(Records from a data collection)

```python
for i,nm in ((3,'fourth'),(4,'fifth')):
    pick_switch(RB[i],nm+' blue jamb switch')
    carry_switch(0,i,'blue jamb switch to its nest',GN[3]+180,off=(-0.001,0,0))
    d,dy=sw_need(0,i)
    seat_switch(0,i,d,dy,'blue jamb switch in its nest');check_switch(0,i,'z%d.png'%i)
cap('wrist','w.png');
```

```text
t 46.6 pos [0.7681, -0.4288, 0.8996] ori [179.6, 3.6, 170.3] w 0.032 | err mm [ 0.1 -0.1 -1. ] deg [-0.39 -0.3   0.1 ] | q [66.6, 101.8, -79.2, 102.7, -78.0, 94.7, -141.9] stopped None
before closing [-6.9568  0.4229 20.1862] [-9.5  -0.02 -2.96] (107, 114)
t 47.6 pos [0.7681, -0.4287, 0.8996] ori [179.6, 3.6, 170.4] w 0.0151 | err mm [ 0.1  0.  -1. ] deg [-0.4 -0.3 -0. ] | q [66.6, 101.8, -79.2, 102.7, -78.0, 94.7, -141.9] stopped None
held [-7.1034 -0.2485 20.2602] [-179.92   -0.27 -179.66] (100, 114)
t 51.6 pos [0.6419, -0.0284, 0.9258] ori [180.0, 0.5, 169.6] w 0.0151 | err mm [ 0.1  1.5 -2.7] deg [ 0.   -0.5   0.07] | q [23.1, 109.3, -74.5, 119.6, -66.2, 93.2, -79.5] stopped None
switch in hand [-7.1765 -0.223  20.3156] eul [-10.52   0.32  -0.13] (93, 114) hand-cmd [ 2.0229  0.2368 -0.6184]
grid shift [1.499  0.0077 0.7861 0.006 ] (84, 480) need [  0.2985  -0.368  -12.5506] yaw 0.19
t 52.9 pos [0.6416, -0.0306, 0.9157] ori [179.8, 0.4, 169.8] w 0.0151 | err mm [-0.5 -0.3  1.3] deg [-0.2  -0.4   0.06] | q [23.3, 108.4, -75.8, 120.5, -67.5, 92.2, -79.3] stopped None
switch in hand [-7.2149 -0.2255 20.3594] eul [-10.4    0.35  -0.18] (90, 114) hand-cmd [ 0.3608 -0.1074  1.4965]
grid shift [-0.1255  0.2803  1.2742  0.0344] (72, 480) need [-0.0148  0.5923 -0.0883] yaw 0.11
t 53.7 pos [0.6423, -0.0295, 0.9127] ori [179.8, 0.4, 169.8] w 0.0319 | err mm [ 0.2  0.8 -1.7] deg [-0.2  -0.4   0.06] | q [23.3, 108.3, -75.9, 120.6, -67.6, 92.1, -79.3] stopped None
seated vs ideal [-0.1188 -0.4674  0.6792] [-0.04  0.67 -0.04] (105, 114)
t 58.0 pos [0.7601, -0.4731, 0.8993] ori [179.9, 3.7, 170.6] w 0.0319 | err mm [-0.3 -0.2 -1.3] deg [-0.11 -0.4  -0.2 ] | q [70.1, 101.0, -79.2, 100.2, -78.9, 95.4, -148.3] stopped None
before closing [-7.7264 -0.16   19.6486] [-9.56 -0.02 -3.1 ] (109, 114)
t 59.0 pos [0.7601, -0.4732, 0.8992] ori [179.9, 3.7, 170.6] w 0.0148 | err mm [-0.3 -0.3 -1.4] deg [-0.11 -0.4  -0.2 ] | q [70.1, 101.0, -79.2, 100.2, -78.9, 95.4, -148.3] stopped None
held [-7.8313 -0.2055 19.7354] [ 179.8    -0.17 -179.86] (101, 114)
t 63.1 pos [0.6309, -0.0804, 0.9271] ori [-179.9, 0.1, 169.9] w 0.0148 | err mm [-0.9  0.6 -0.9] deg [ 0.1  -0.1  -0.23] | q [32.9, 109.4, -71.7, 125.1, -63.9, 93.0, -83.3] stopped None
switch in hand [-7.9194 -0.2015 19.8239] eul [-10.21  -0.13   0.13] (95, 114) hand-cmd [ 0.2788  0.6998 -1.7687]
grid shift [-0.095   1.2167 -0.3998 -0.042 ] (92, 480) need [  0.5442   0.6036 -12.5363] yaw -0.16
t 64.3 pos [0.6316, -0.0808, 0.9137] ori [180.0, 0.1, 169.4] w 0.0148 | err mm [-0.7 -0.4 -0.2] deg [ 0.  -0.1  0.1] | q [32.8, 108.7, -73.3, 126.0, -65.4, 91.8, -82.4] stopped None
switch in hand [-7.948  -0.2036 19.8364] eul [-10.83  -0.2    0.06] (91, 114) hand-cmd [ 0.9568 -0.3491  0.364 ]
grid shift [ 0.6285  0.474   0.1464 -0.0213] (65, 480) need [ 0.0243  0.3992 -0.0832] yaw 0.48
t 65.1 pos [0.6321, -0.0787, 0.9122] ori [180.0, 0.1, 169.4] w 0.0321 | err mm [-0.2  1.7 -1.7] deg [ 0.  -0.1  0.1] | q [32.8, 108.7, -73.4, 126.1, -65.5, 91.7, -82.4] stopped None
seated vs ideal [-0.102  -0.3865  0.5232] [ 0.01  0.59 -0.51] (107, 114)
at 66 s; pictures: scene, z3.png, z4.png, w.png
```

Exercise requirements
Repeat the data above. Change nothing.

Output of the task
```python
for i,nm in ((3,'fourth'),(4,'fifth')):
    pick_switch(RB[i],nm+' blue jamb switch')
    carry_switch(0,i,'blue jamb switch to its nest',GN[3]+180,off=(-0.001,0,0))
    d,dy=sw_need(0,i)
    seat_switch(0,i,d,dy,'blue jamb switch in its nest');check_switch(0,i,'z%d.png'%i)
cap('wrist','w.png');
```

```text
t 46.6 pos [0.7681, -0.4288, 0.8996] ori [179.6, 3.6, 170.3] w 0.032 | err mm [ 0.1 -0.1 -1. ] deg [-0.39 -0.3   0.1 ] | q [66.6, 101.8, -79.2, 102.7, -78.0, 94.7, -141.9] stopped None
before closing [-6.9568  0.4229 20.1862] [-9.5  -0.02 -2.96] (107, 114)
t 47.6 pos [0.7681, -0.4287, 0.8996] ori [179.6, 3.6, 170.4] w 0.0151 | err mm [ 0.1  0.  -1. ] deg [-0.4 -0.3 -0. ] | q [66.6, 101.8, -79.2, 102.7, -78.0, 94.7, -141.9] stopped None
held [-7.1034 -0.2485 20.2602] [-179.92   -0.27 -179.66] (100, 114)
t 51.6 pos [0.6419, -0.0284, 0.9258] ori [180.0, 0.5, 169.6] w 0.0151 | err mm [ 0.1  1.5 -2.7] deg [ 0.   -0.5   0.07] | q [23.1, 109.3, -74.5, 119.6, -66.2, 93.2, -79.5] stopped None
switch in hand [-7.1765 -0.223  20.3156] eul [-10.52   0.32  -0.13] (93, 114) hand-cmd [ 2.0229  0.2368 -0.6184]
grid shift [1.499  0.0077 0.7861 0.006 ] (84, 480) need [  0.2985  -0.368  -12.5506] yaw 0.19
t 52.9 pos [0.6416, -0.0306, 0.9157] ori [179.8, 0.4, 169.8] w 0.0151 | err mm [-0.5 -0.3  1.3] deg [-0.2  -0.4   0.06] | q [23.3, 108.4, -75.8, 120.5, -67.5, 92.2, -79.3] stopped None
switch in hand [-7.2149 -0.2255 20.3594] eul [-10.4    0.35  -0.18] (90, 114) hand-cmd [ 0.3608 -0.1074  1.4965]
grid shift [-0.1255  0.2803  1.2742  0.0344] (72, 480) need [-0.0148  0.5923 -0.0883] yaw 0.11
t 53.7 pos [0.6423, -0.0295, 0.9127] ori [179.8, 0.4, 169.8] w 0.0319 | err mm [ 0.2  0.8 -1.7] deg [-0.2  -0.4   0.06] | q [23.3, 108.3, -75.9, 120.6, -67.6, 92.1, -79.3] stopped None
seated vs ideal [-0.1188 -0.4674  0.6792] [-0.04  0.67 -0.04] (105, 114)
t 58.0 pos [0.7601, -0.4731, 0.8993] ori [179.9, 3.7, 170.6] w 0.0319 | err mm [-0.3 -0.2 -1.3] deg [-0.11 -0.4  -0.2 ] | q [70.1, 101.0, -79.2, 100.2, -78.9, 95.4, -148.3] stopped None
before closing [-7.7264 -0.16   19.6486] [-9.56 -0.02 -3.1 ] (109, 114)
t 59.0 pos [0.7601, -0.4732, 0.8992] ori [179.9, 3.7, 170.6] w 0.0148 | err mm [-0.3 -0.3 -1.4] deg [-0.11 -0.4  -0.2 ] | q [70.1, 101.0, -79.2, 100.2, -78.9, 95.4, -148.3] stopped None
held [-7.8313 -0.2055 19.7354] [ 179.8    -0.17 -179.86] (101, 114)
t 63.1 pos [0.6309, -0.0804, 0.9271] ori [-179.9, 0.1, 169.9] w 0.0148 | err mm [-0.9  0.6 -0.9] deg [ 0.1  -0.1  -0.23] | q [32.9, 109.4, -71.7, 125.1, -63.9, 93.0, -83.3] stopped None
switch in hand [-7.9194 -0.2015 19.8239] eul [-10.21  -0.13   0.13] (95, 114) hand-cmd [ 0.2788  0.6998 -1.7687]
grid shift [-0.095   1.2167 -0.3998 -0.042 ] (92, 480) need [  0.5442   0.6036 -12.5363] yaw -0.16
t 64.3 pos [0.6316, -0.0808, 0.9137] ori [180.0, 0.1, 169.4] w 0.0148 | err mm [-0.7 -0.4 -0.2] deg [ 0.  -0.1  0.1] | q [32.8, 108.7, -73.3, 126.0, -65.4, 91.8, -82.4] stopped None
switch in hand [-7.948  -0.2036 19.8364] eul [-10.83  -0.2    0.06] (91, 114) hand-cmd [ 0.9568 -0.3491  0.364 ]
grid shift [ 0.6285  0.474   0.1464 -0.0213] (65, 480) need [ 0.0243  0.3992 -0.0832] yaw 0.48
t 65.1 pos [0.6321, -0.0787, 0.9122] ori [180.0, 0.1, 169.4] w 0.0321 | err mm [-0.2  1.7 -1.7] deg [ 0.  -0.1  0.1] | q [32.8, 108.7, -73.4, 126.1, -65.5, 91.7, -82.4] stopped None
seated vs ideal [-0.102  -0.3865  0.5232] [ 0.01  0.59 -0.51] (107, 114)
at 66 s; pictures: scene, z3.png, z4.png, w.png
```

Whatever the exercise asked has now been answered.